Alemi is now a professor at Loma Linda University. For 13 years, he has built a body of research that gives empirical weight to what he witnessed growing up. This includes challenging a dominant narrative in refugee mental health that trauma stems primarily from war’s atrocities. Dr. Alemi’s assessment, instead, points to a different source of suffering: the stressors of resettlement itself. Financial precarity, cultural dislocation, the erosion of social status, the loss of language and identity – these daily indignities, he argues, often inflict deeper psychological wounds than the turmoil that drove people from their homelands.
The lexicon he has helped develop in a 2023 paper on Afghan mental health and psychosocial well-being centers the lived experiences of Afghans and represents a quiet rebuke to Western psychology’s tendency to assume that adversity and resilience are experienced in a universal pattern independent of cultural context.
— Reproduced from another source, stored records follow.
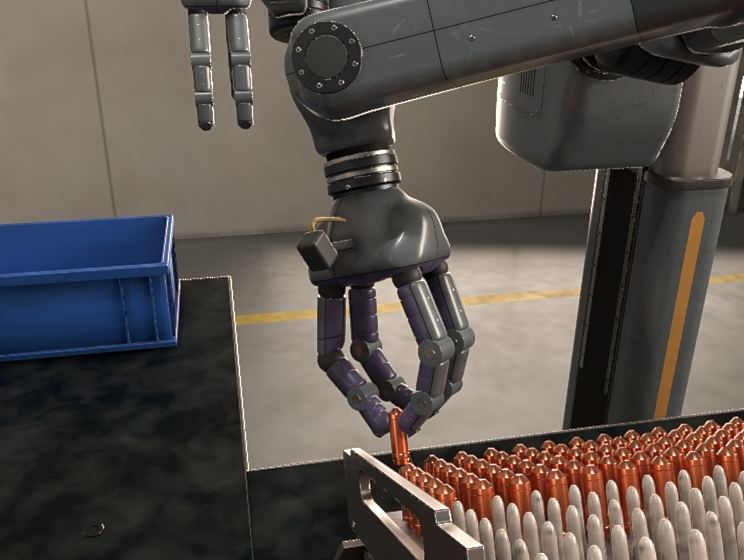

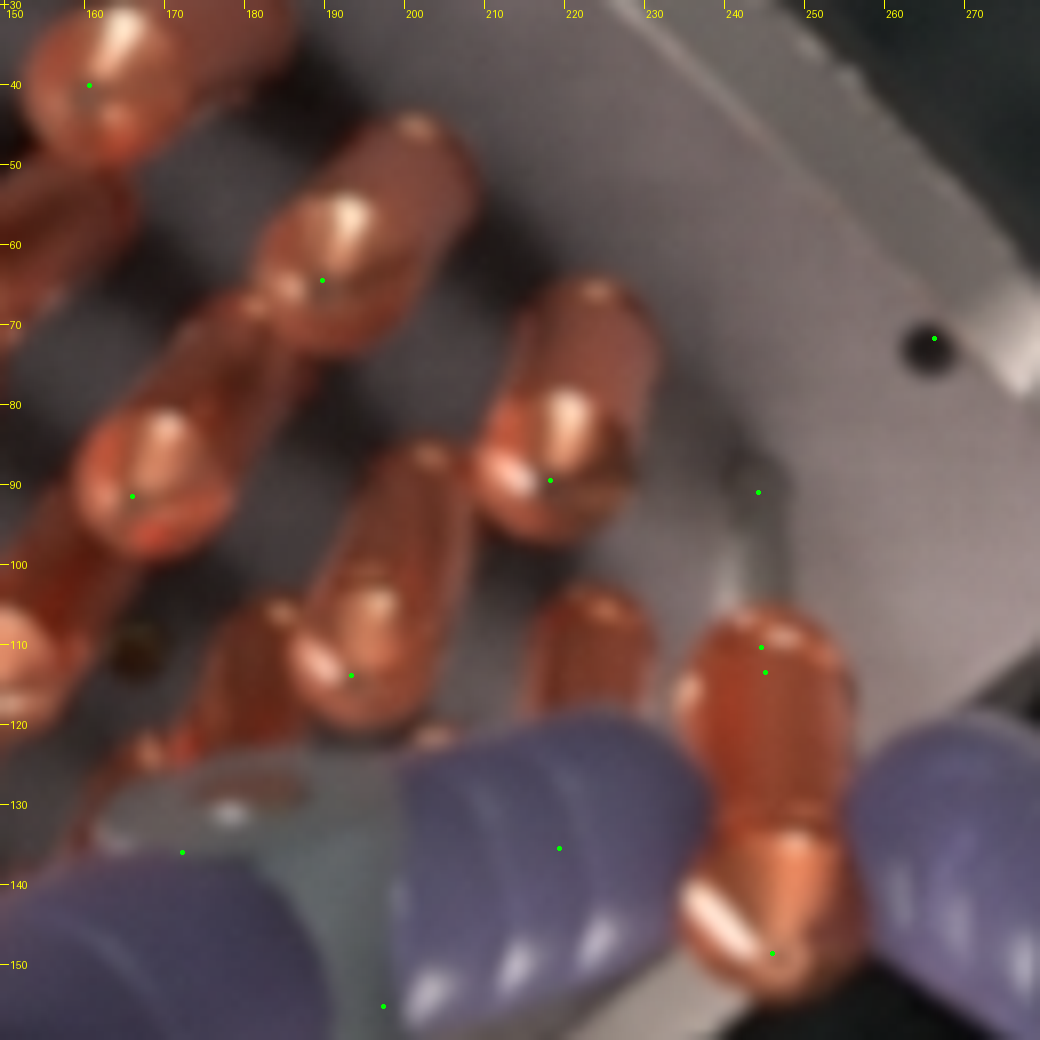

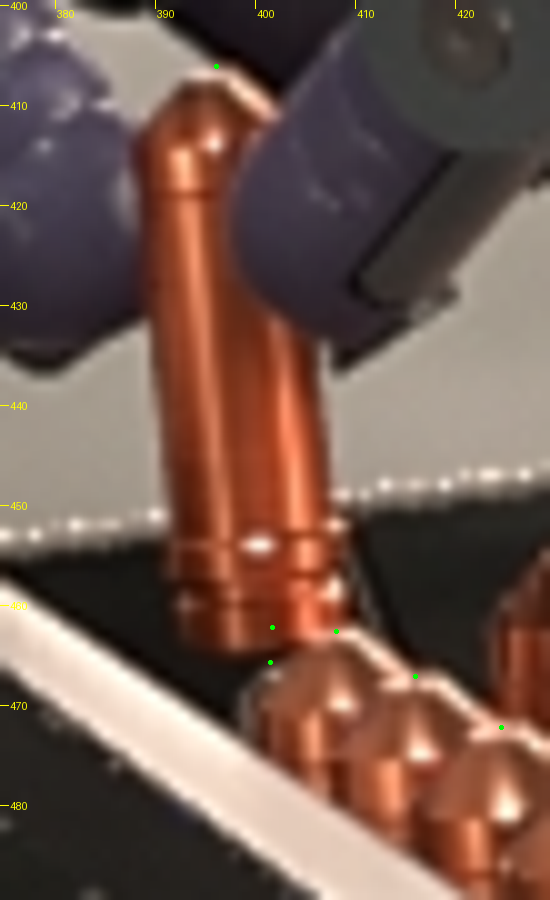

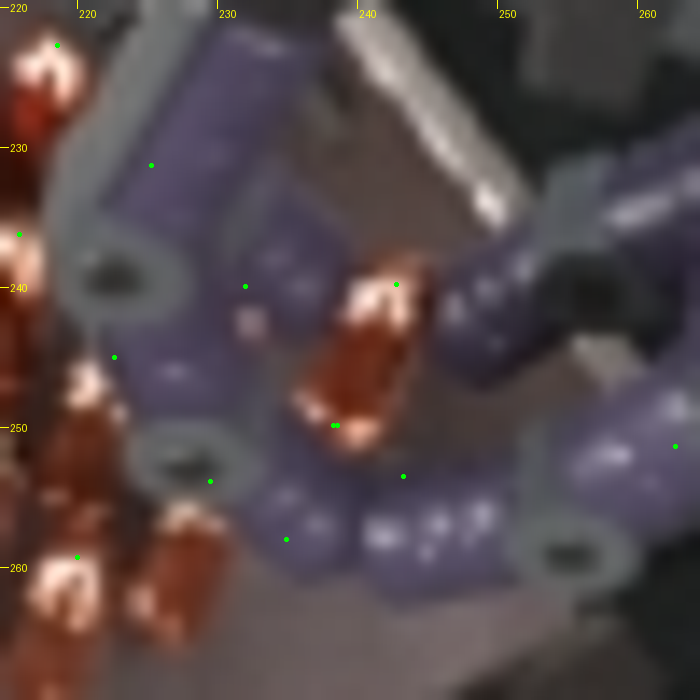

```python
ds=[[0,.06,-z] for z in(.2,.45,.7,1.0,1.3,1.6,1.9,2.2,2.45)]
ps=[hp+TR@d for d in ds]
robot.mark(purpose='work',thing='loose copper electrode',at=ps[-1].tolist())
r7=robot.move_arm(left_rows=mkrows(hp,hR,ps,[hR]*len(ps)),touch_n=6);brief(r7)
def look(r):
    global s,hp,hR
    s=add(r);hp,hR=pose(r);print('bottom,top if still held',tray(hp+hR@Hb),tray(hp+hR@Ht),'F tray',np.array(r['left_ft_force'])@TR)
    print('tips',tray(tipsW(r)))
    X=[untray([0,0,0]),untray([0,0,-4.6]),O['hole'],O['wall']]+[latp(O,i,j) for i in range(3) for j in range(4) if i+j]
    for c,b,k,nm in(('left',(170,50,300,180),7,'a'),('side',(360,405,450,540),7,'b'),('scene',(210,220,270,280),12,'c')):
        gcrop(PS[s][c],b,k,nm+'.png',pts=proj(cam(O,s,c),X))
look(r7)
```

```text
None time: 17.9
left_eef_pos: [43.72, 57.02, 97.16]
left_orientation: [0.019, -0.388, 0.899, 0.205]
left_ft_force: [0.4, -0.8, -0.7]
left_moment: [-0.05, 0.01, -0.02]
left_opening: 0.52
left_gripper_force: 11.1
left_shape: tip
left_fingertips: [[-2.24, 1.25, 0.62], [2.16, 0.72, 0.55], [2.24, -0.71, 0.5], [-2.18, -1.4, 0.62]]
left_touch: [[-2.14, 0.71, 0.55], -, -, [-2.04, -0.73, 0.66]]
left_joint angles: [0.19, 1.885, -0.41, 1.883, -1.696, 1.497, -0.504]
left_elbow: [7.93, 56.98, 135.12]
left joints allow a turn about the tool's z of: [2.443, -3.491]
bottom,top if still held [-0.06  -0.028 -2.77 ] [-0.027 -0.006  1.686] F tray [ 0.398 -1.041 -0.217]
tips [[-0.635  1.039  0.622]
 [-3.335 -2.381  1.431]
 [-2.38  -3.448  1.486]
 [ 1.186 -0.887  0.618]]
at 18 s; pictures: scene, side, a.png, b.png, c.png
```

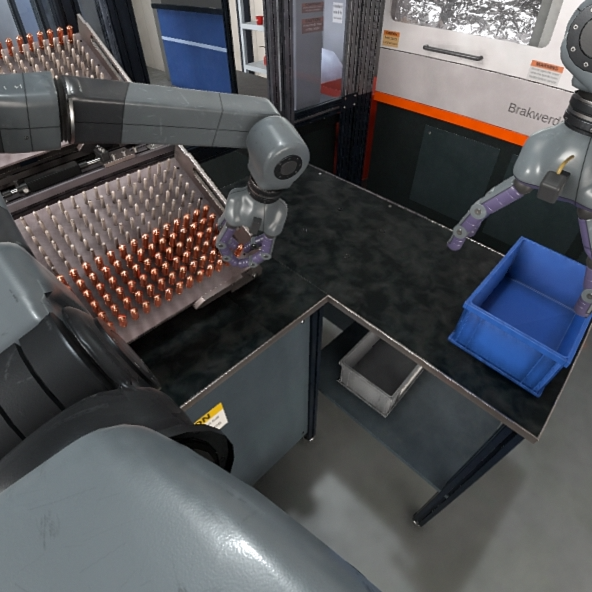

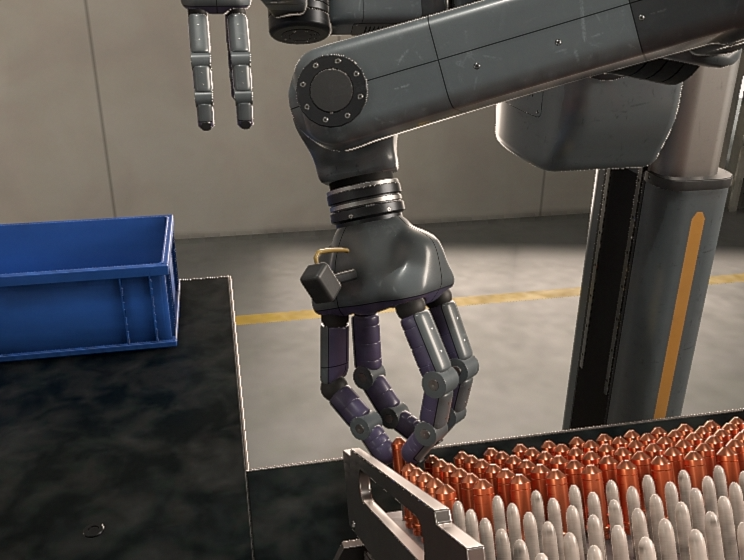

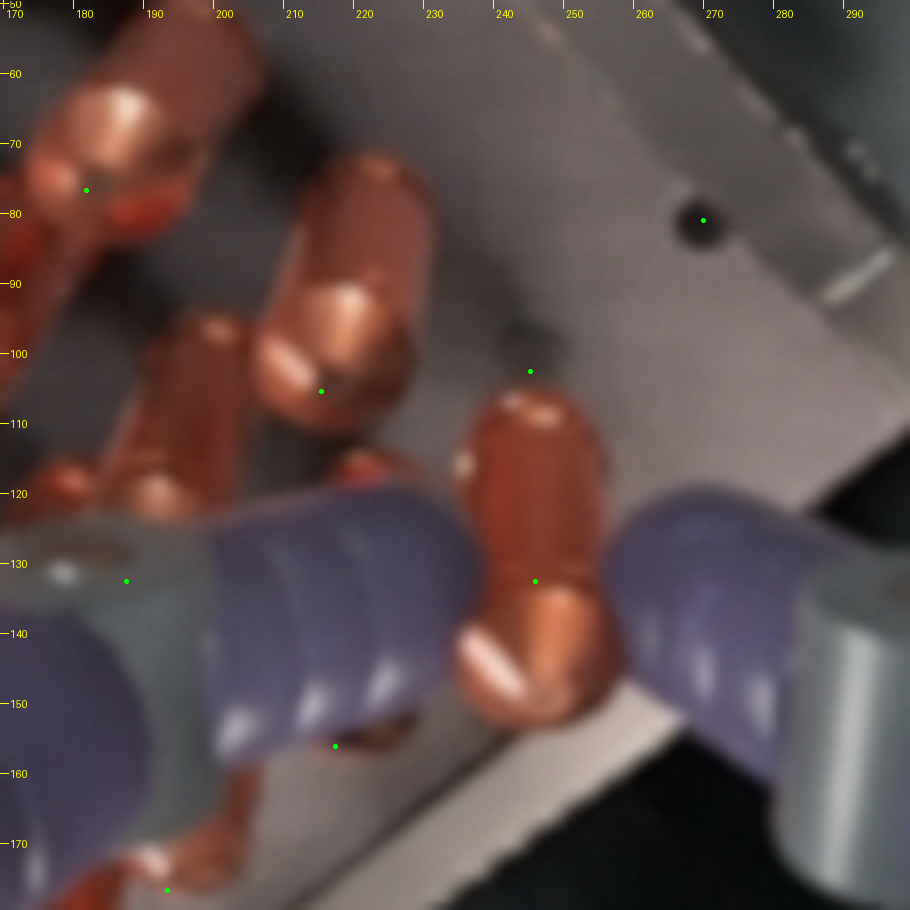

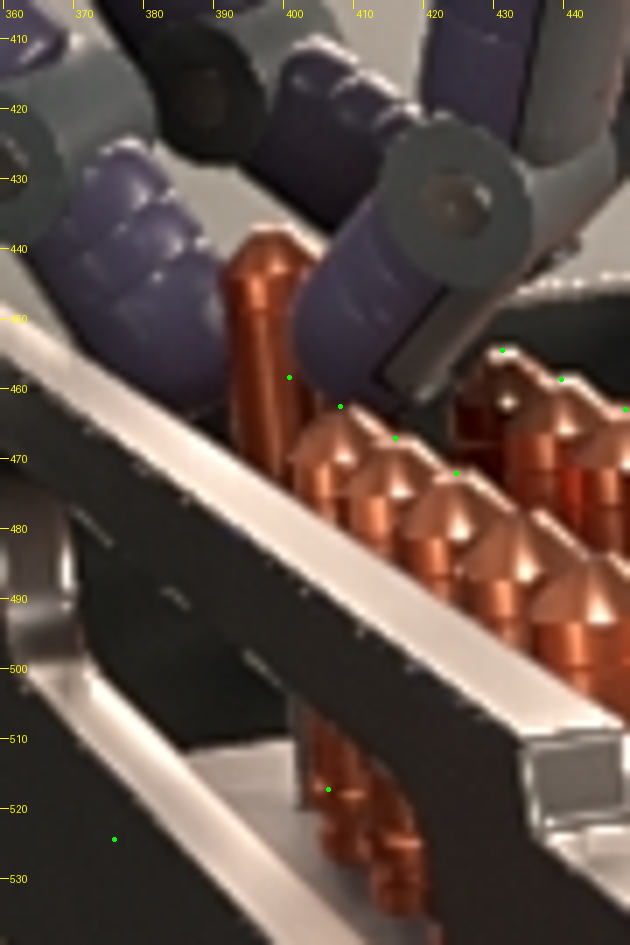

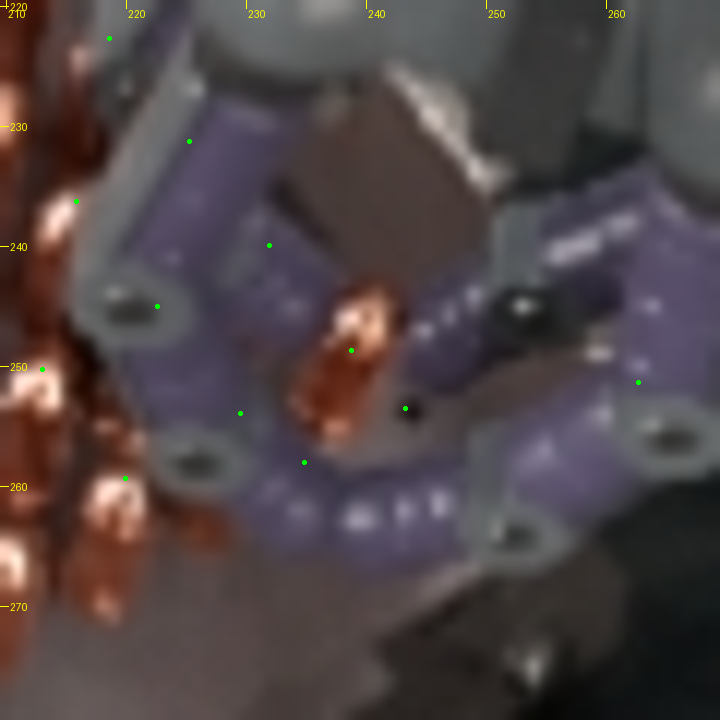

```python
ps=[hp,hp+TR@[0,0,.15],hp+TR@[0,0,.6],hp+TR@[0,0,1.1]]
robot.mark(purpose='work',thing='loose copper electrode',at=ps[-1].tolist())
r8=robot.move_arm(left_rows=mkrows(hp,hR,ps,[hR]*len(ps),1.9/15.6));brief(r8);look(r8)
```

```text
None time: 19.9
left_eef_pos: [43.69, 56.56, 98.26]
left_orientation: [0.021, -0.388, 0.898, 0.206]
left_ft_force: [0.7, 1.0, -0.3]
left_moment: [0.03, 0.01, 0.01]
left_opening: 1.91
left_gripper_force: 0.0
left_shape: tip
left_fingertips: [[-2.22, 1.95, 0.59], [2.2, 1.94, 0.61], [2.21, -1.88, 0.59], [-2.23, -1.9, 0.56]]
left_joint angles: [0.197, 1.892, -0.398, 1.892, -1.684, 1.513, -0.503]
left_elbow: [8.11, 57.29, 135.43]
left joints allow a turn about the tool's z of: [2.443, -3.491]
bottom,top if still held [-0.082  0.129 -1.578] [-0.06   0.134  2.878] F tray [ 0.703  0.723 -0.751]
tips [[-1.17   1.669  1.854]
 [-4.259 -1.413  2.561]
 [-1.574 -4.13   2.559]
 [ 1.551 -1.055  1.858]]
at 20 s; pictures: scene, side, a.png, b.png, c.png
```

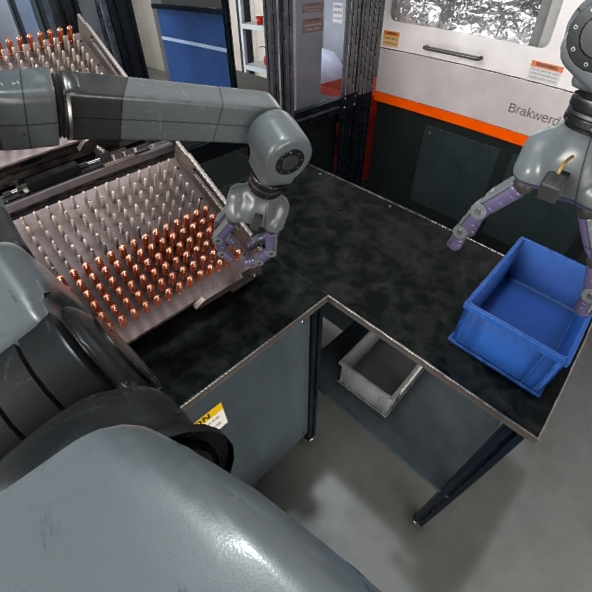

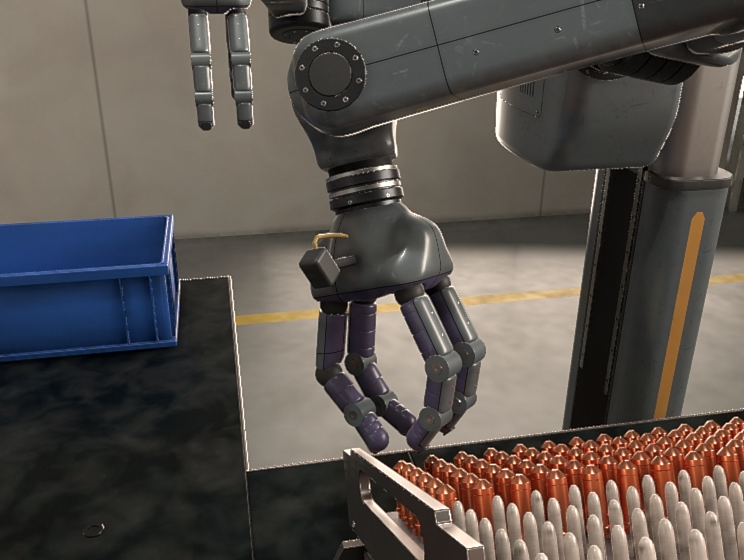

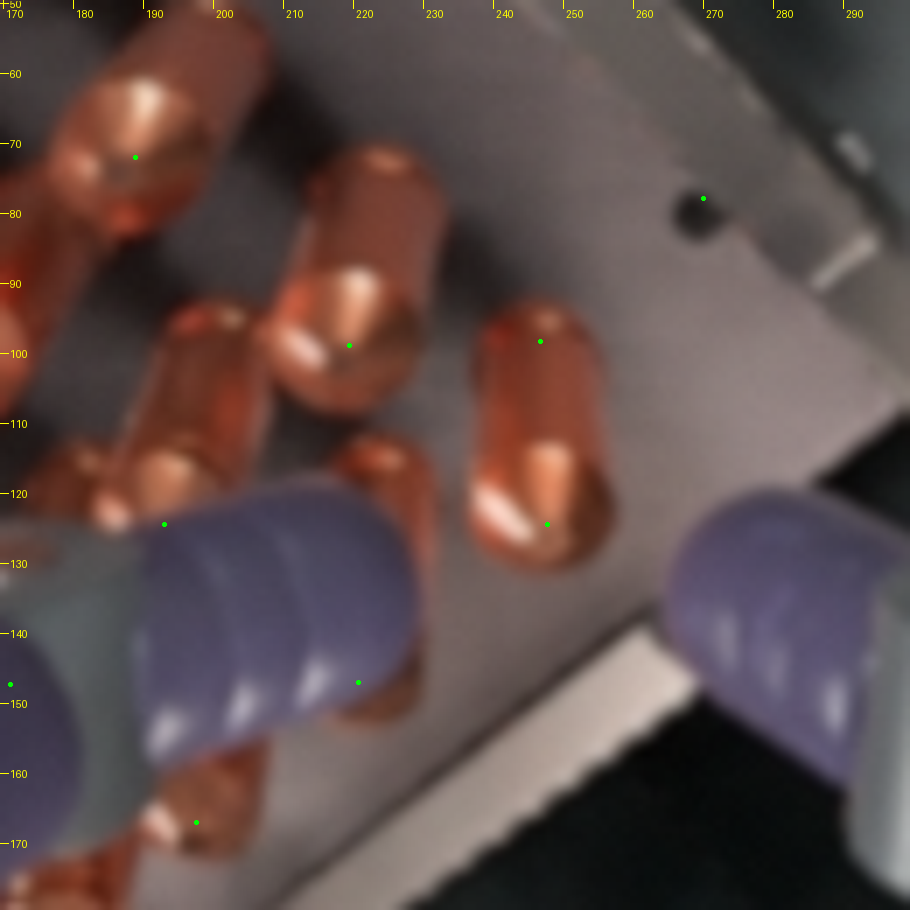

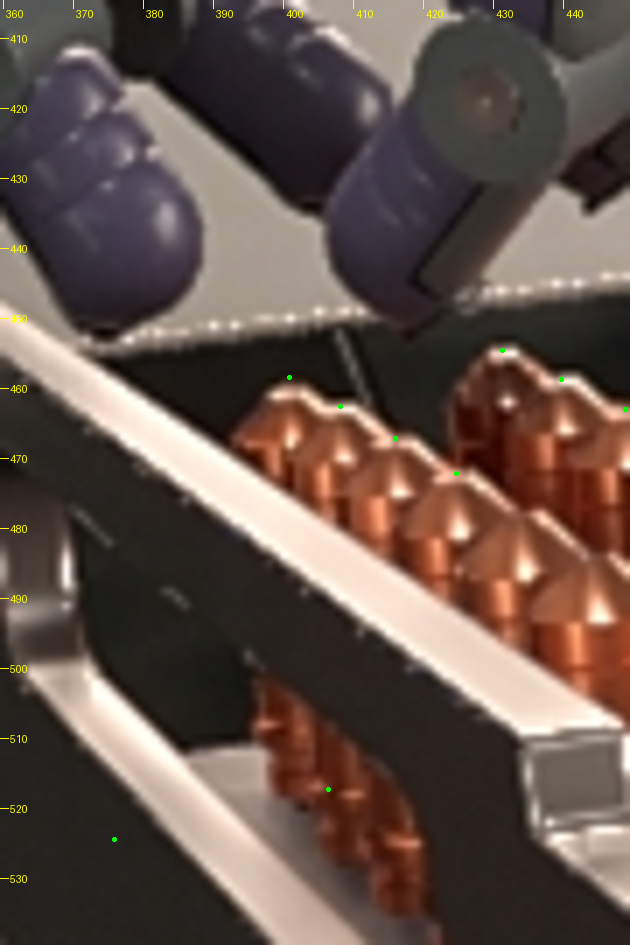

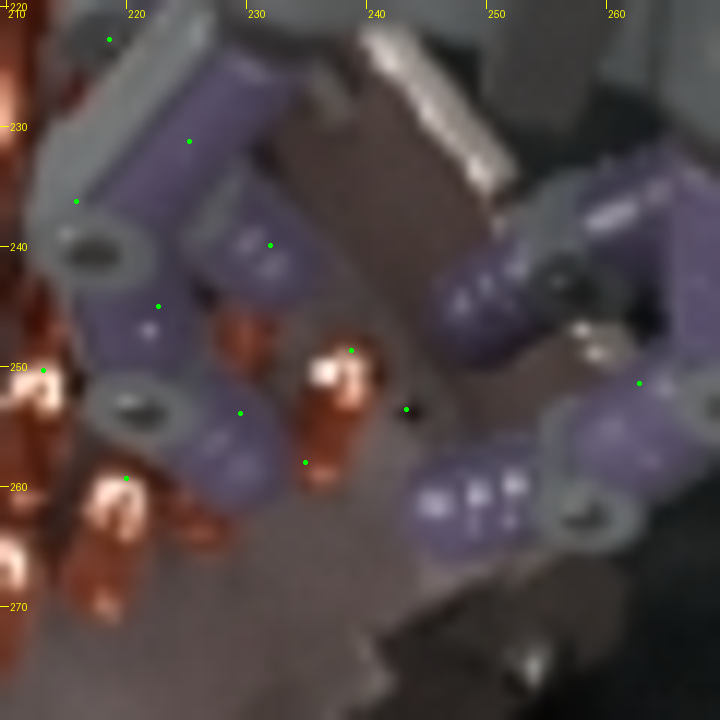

As lead researcher exploring the impacts of the HEAL (Health Extension for our Afghan ALlies) Project, Dr. Alemi helped evaluate a telehealth program pairing Afghan refugees with culturally matched patient navigators – many of them former medical professionals from Afghanistan now resettled in America. The results showed significant reductions in depression and anxiety across all treatment groups, suggesting that healing lies not just in medication or therapy, but in being seen and understood by those who share your language and story.
Dr. Alemi’s current research – called The Silk Road Project – collaboratively explores mental health across countries that were part of Asian trade routes established during the Han Dynasty of China in 130 BCE that helped facilitate cultural, political, and economic interactions between the Eastern and Western worlds. The project intends to “revive an ancient superhighway of global collaborative scholarship to advance health and well-being in conflict-affected populations.”
MindSite News contributor Simran Sethi, media fellow at the Nova Institute for Health, spoke with Dr. Alemi about the unique challenges Afghan immigrants face and how they persevere in the face of challenging circumstances.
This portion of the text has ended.